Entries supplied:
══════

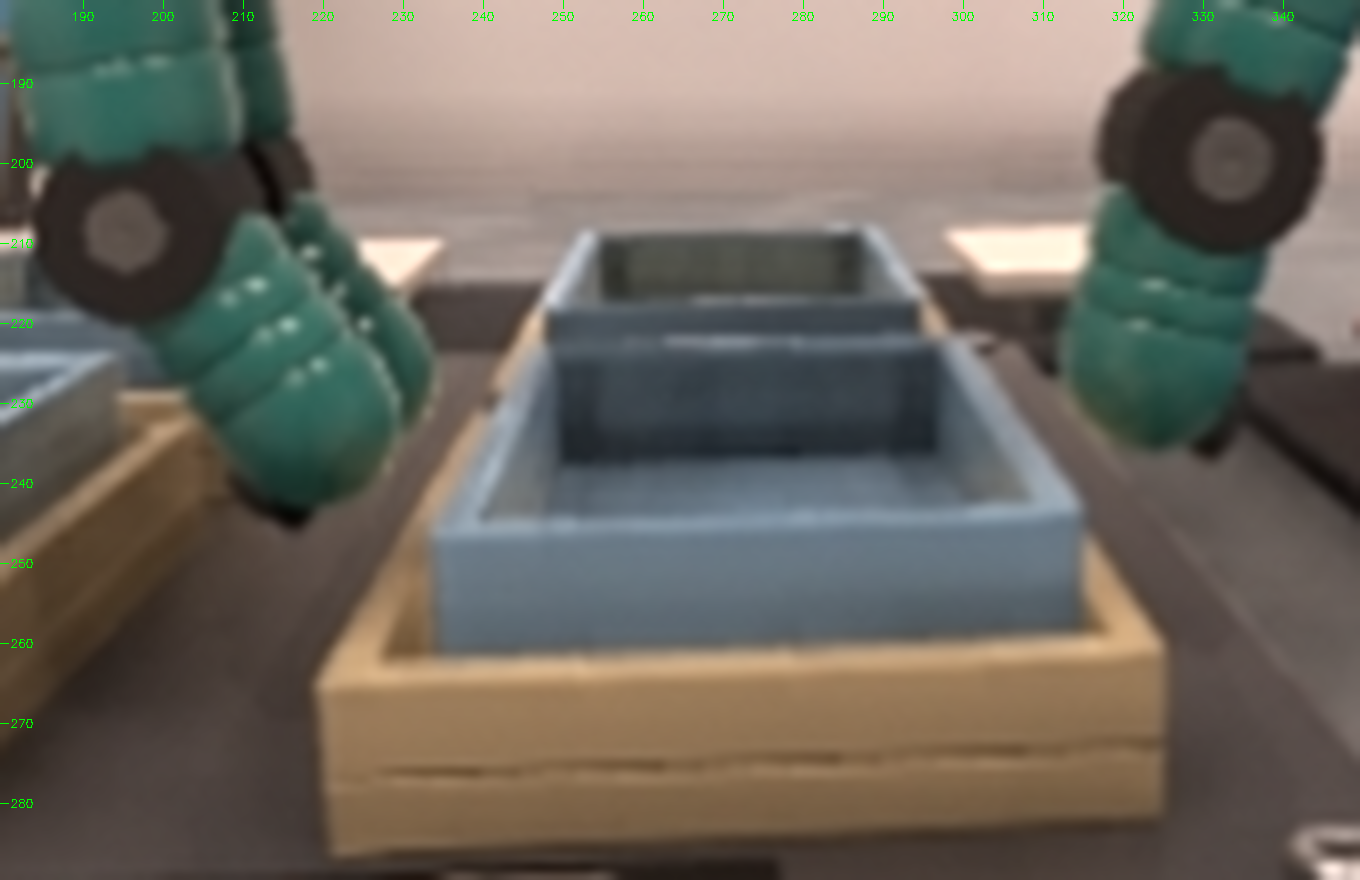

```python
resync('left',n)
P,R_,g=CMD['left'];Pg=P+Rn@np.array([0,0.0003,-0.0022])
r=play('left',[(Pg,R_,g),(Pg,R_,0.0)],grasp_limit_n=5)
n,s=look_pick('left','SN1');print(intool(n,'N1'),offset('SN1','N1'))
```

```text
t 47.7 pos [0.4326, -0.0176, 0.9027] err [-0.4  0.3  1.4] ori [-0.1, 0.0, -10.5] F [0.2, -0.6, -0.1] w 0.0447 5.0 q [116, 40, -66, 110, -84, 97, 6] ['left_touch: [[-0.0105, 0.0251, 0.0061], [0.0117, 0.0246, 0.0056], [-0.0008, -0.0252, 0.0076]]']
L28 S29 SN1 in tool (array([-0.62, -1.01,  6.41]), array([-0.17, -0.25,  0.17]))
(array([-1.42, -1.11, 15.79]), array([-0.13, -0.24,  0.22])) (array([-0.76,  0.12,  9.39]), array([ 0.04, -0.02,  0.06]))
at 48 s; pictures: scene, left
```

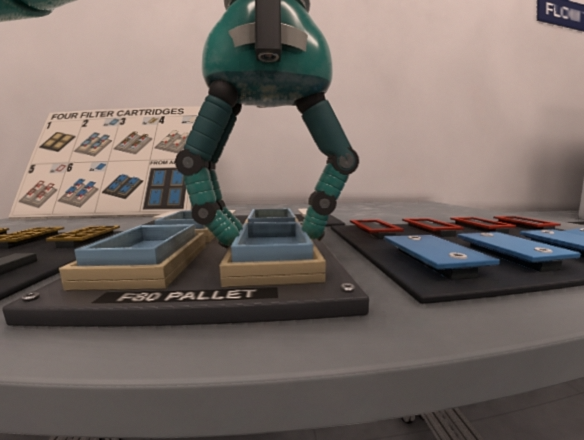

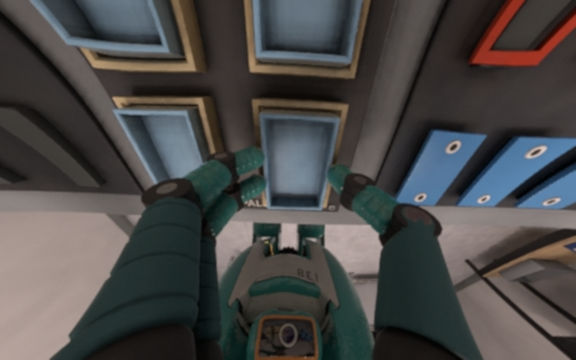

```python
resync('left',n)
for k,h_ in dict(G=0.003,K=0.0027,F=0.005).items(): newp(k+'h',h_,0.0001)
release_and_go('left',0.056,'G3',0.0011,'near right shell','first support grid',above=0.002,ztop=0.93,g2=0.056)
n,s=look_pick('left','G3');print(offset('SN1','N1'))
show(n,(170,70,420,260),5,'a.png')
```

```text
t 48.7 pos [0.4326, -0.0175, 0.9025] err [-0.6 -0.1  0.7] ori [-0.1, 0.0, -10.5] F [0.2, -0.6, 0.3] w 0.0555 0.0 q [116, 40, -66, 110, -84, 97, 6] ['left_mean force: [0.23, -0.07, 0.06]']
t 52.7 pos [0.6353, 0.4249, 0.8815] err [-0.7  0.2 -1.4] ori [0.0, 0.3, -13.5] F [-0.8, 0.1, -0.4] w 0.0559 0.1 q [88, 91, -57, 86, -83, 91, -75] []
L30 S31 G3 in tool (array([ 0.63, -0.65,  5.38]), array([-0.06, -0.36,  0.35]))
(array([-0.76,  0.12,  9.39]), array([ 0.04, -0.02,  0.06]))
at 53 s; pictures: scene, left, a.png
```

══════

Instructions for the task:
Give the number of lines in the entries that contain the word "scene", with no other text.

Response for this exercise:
2